Qu'est ce qu'un contrat de performance énergétique ?
Le contrat de performance énergétique a pour objet de garantir dans la durée une amélioration de l'efficacité énergétique d'un bâtiment ou ensemble de bâtiments existant. L'amélioration de l'efficacité énergétique consiste en la réduction de la consommation énergétique et, le cas échéant, la modification du niveau de service. Les économies d'énergie, en tant qu'elles sont garanties par l'opérateur, permettent de couvrir, en tout ou partie, les dépenses initialement consenties dans le projet.
Les actions mises en œuvre par l'opérateur peuvent porter sur le bâti, sur les équipements techniques, sur l'exploitation (conditions d'usage et comportement des usagers inclus), sur la maintenance ou sur plusieurs domaines à la fois, dans les limites fixées par le règlement de consultation.
L’opérateur peut être un groupement d’entreprises de compétences complémentaires. Dans ce cas, c’est le groupement qui apporte la garantie.

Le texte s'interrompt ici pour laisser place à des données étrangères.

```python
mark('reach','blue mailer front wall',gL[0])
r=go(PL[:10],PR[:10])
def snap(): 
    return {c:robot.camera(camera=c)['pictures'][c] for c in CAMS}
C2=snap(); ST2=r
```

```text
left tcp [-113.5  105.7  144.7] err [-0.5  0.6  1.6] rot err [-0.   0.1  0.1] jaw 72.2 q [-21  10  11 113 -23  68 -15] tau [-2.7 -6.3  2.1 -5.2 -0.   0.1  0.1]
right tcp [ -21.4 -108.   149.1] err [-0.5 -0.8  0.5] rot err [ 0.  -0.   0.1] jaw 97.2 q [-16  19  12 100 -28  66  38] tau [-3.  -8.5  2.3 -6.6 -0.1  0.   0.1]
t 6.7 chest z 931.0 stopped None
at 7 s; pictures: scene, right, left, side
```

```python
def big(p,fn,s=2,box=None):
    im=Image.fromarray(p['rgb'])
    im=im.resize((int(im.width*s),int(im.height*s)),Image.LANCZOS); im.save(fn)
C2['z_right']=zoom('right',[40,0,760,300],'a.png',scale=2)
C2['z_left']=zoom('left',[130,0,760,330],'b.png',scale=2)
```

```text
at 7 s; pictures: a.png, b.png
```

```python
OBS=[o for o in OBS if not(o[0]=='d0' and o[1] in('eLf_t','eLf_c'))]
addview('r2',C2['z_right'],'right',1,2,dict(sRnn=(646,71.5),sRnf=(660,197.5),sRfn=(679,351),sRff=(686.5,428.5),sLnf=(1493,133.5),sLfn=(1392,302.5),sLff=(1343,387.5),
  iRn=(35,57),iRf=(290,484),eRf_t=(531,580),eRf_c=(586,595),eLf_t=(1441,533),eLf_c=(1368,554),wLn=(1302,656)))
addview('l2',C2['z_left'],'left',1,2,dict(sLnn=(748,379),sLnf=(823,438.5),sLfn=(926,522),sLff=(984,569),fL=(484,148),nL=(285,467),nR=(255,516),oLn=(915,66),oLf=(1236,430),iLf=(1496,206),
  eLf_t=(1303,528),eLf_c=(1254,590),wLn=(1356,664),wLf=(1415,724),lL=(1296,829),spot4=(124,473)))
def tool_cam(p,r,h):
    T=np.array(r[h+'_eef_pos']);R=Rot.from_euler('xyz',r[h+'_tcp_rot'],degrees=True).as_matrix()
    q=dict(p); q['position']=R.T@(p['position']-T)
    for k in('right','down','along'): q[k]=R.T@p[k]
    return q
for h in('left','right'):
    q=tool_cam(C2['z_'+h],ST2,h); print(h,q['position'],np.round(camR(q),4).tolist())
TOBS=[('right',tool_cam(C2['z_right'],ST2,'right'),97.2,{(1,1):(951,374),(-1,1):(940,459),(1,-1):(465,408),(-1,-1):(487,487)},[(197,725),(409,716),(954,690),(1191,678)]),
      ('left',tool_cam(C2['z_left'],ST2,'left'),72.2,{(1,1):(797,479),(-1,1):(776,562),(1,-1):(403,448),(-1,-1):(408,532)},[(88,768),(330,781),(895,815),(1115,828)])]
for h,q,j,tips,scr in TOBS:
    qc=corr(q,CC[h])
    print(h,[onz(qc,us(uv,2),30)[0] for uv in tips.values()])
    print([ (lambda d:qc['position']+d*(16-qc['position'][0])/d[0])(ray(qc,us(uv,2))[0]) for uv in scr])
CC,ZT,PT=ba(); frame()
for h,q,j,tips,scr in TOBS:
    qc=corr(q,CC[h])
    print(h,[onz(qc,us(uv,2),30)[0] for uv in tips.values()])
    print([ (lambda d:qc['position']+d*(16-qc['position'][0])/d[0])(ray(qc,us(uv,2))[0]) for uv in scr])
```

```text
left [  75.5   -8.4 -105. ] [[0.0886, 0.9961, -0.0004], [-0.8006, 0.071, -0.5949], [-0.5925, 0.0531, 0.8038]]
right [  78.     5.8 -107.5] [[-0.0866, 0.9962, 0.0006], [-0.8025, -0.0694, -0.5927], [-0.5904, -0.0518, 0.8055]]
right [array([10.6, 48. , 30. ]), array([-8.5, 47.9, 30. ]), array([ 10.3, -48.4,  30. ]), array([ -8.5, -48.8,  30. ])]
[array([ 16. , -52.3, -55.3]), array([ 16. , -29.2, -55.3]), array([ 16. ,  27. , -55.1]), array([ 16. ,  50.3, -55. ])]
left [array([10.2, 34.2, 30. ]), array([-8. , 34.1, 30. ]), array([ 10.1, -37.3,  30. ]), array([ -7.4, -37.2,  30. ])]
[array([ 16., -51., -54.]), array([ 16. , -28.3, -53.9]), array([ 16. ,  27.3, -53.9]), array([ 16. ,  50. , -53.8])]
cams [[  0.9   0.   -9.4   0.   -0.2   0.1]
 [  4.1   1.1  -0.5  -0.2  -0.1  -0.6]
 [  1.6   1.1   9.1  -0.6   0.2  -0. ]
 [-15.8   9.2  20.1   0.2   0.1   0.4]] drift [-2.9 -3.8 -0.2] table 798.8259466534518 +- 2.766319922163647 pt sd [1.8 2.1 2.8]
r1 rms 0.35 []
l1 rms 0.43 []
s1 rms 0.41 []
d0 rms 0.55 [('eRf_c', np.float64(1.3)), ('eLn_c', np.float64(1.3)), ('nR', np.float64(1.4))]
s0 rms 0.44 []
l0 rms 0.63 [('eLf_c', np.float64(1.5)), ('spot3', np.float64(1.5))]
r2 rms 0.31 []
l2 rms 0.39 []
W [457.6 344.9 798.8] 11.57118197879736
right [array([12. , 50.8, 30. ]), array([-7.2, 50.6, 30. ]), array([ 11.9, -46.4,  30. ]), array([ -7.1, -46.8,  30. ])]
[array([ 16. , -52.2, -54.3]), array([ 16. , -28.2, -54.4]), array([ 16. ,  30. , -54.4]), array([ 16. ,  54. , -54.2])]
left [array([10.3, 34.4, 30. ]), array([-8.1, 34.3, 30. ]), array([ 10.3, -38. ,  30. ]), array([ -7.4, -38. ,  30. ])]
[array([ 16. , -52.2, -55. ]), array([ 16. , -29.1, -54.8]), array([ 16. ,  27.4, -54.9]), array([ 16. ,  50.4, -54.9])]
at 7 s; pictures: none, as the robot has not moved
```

Fig 1 : Principe du contrat de performance énergétique

Responsabilité de l'opérateur
Le CPE comporte, de la part de l'opérateur sélectionné, un engagement sur un niveau défini et mesurable d'économies d'énergie en volume pour un niveau de service donné.
L’opérateur ne peut apporter sa garantie de performance dans la durée que s’il définit lui-même les moyens permettant d’obtenir cette performance et s'il en contrôle la mise en œuvre. Le CPE comporte donc, sous la responsabilité de l’opérateur, un diagnostic, la définition des actions à mettre en œuvre pour obtenir la performance énergétique, la mise en œuvre de ces actions et une période de garantie de performance.
L'obtention de la performance dépendant pour partie des modalités de mise en œuvre de l'exploitation et/ou de la maintenance, il importe que l'opérateur assume la responsabilité
de l'exploitation et/ou de la maintenance1 ou, si une de ces prestations est exercée en régie par la personne publique, exerce un certain contrôle, selon des modalités définies contractuellement, sur l'activité de la régie en question. L'engagement de l'opérateur doit être pris dans la durée pour
apporter une garantie à la personne publique de maintien de la performance dans le temps.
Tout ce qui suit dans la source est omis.